Computer chip giant is gearing up for the next front in its battle with AMD, its chief technology officer, Justin Rattner, tells John Collins
It's easy to be generous to your opponents when you think a battle royal is swinging in your favour. That certainly seemed to be the stance adopted by Intel's chief technology officer Justin Rattner when he visited Ireland last week for the opening of the Intel co-funded Innovation Value Institute at NUI Maynooth.
Rattner conceded that it was Intel's fault that AMD had been able to get a number of new technologies, such as the more powerful 64-bit processors, to market before its larger rival. From being seen as an also-ran in the microprocessor market a few years ago, AMD is now a significant rival to Intel and now has about quarter of the market for servers and desktops that run on "x86" processors. "X86" refers to the chip architecture developed by Intel which now runs the vast majority of Windows computers.
"I think we got ourselves into a position with the Pentium 4 micro-architecture where we just tried to stretch it beyond what was a reasonable point," said Rattner. "In some sense, we didn't heed our own warnings."
But as you might expect from a man who has worked with the chip giant since 1973, Rattner is quietly confident of Intel's position as new generations of technology are introduced. Press and analysts have criticised some of the choices Intel has made about how to implement multi-core processors - packages which contain a number of chips or "brains" rather than the traditional single processors. This is the next front in the battle with AMD, but Rattner believes Intel has made the right decisions which will allow it to shortly introduce quad-core processors ahead of the competition.
"The bus architecture has given us one very unique advantage and that is the ability to introduce first dual and then quad core, very early," says Rattner. "It's extremely straightforward to package two dual core die and we get really excellent performance out of that dual die approach. The reason the competition isn't doing that is they can't, it's technically impossible. They have to wait until they can put four processors on a die, so Intel is going to be in the market probably six or nine months before we see it from the competition."
Despite the fact that Intel has a lead in what Rattner calls the "core wars", he believes the importance of multiple cores can be overplayed.
"I think a number of us are concerned that it becomes cores for the sake of having cores rather than cores for user benefit," explains Rattner.
The two areas that he expects to benefit immediately from having four cores in a single processor package are widely contrasting - financial services and computer gaming. Rattner says competitive advantage in financial services is increasingly delivered by information technology and so firms in this sector readily embrace new technology. On the games front, he says the realism of games can be enhanced significantly by dedicating cores to tasks such as running the physics engine (the "rules" of the games virtual world) or providing artificial intelligence that makes computer opponents act more like real ones.
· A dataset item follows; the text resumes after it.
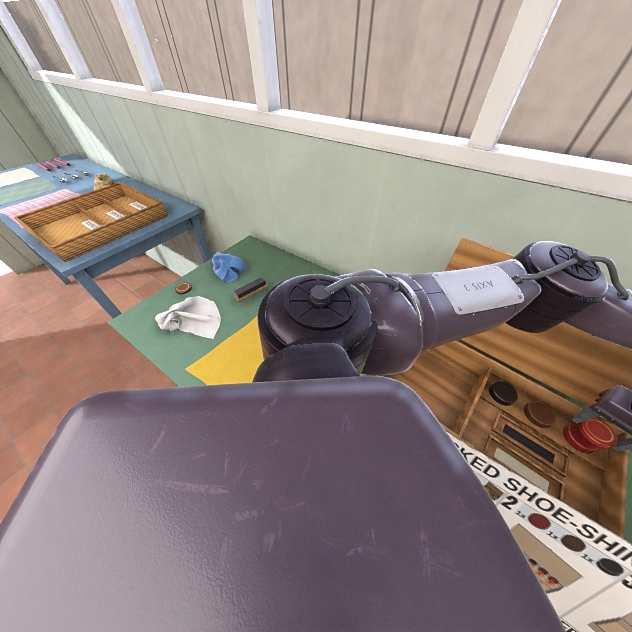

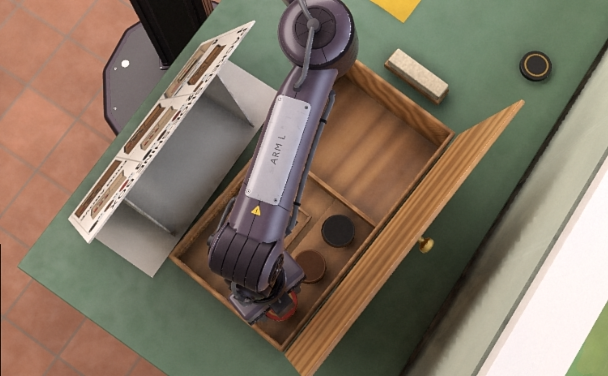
Finding applications that will encourage other sectors to invest further in IT generally and Intel-based products will be part of the remit of the Innovation Value Institute (IVI) in Maynooth. One of several such centres that Intel sponsors worldwide, it looks at how businesses and the public sector can get increased value from their IT investments. The Irish centre will look initially at further developing and encouraging the uptake of frameworks which measure the maturity of a company's IT infrastructure.
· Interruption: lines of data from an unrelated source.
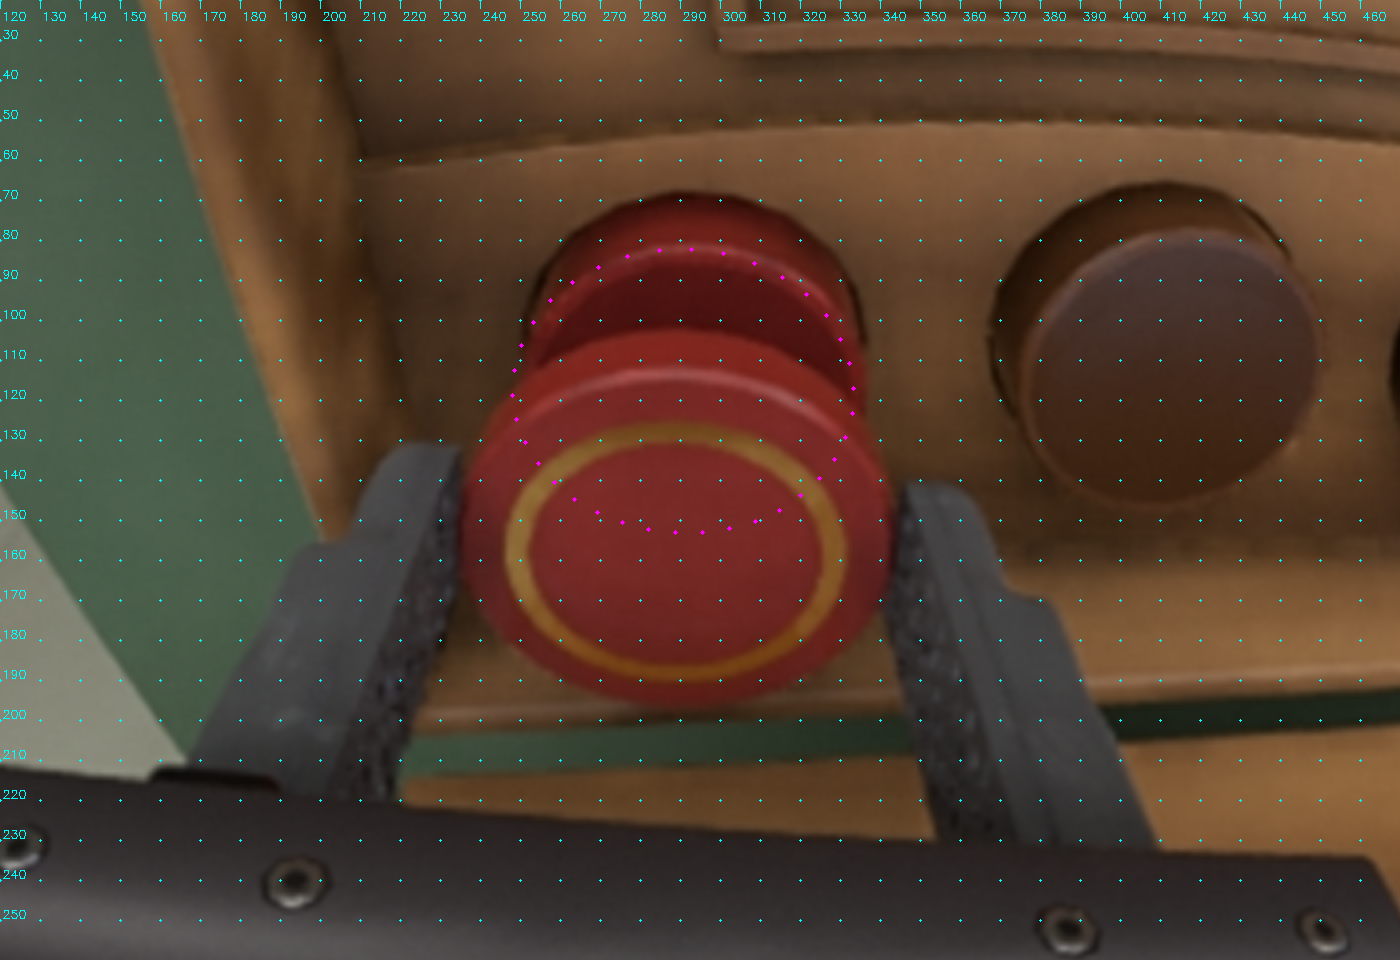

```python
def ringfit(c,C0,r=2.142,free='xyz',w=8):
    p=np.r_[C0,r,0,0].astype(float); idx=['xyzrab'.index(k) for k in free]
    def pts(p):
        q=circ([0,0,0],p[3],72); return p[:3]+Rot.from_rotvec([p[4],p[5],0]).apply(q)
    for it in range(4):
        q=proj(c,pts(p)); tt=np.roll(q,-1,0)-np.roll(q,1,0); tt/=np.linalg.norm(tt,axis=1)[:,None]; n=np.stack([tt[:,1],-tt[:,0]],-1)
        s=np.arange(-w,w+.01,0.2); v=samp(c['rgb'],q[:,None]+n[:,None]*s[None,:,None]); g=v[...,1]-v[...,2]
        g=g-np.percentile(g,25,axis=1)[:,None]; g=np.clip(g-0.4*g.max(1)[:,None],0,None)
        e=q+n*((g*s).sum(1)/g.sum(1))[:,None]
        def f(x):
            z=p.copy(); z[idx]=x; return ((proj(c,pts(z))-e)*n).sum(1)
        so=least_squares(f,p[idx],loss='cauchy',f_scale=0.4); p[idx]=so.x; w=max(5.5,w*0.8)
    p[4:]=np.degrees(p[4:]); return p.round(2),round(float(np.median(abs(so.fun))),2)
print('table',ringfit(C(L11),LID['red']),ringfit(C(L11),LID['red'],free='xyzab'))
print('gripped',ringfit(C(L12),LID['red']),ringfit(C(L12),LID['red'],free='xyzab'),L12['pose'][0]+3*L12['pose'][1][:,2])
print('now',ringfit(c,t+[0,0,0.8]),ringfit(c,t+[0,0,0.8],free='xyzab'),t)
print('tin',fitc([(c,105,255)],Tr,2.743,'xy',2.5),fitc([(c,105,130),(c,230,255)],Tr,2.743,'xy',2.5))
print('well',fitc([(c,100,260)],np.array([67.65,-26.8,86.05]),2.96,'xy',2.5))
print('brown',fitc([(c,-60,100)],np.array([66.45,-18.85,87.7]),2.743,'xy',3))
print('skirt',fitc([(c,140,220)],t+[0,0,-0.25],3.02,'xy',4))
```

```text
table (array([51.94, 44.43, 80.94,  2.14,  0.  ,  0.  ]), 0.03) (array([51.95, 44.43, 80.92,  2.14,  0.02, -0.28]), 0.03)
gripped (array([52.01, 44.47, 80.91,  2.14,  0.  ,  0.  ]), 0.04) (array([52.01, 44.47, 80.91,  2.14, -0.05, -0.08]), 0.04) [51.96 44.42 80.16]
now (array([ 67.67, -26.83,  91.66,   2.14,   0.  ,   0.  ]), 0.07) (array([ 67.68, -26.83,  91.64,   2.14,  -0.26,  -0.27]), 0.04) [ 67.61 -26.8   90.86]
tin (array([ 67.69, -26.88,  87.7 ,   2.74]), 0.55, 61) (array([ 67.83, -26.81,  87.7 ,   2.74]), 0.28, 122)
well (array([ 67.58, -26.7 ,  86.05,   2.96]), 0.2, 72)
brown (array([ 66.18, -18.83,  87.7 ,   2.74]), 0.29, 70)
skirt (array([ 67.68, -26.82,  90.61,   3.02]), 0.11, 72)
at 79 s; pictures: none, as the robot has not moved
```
Rattner is particularly keen on the ability of the IVI centres to demonstrate technologies around artificial intelligence, or machine learning as it is more commonly known now. In fact, Intel makes use of this new generation of software technologies in its Fab 24-2 facility in Leixlip, Co Kildare, which was officially opened in June.
While the underlying mathematics that the software uses may be beyond the comprehension of most people the application is simple - it enables Intel to service multimillion euro chip manufacturing machinery at the optimum time.
While such examples should encourage large enterprises to look at how they can benefit from advanced software, the reality is often more prosaic. A report from industry analysts Gartner released in the same week that Rattner visited Ireland showed that 91 per cent of technology spend is on maintenance of existing technology rather than investment in new systems.
It's a problem that Rattner acknowledges, but again he believes centres like IVI can help by bringing together a number of industry players working on open standards.
"I think there is a structural fault in the profession in how governments and industry get value from IT," says Rattner. "Intel's role is to act as a catalyst. We've been struggling with this ourselves. We've developed some frameworks and practices and we've been nurturing a community of like-minded organisations from public sector groups to end users and fellow players. Having people like SAP and Microsoft on board is really important."
It's not a problem that is likely to go away any time soon as companies like Intel continue to produce more powerful processors and software companies find new applications to harness the additional power. In fact, Rattner says he is confident that Moore's Law, named after Intel co-founder Gordon Moore, will continue to hold true for at least the next 10 years. Moore's Law states that the number of transistors on a computer chip, and hence its processing power, doubles every 24 months while costs stay the same. Currently, Fab 24-2 in Leixlip manufactures chips using 65 nanometer (nm) process technology and Rattner says he is confident the law will hold for the next generation 45nm and 32nm processes.
"The challenge of taking the next step is increasing in a non-linear fashion," admits Rattner. "It's getting harder and harder and in fact we are on the verge with 45nm technology of changing the basic transistor architecture, going to a new device stack, and bringing new materials into the Fab. It's not just a simple scaling exercise."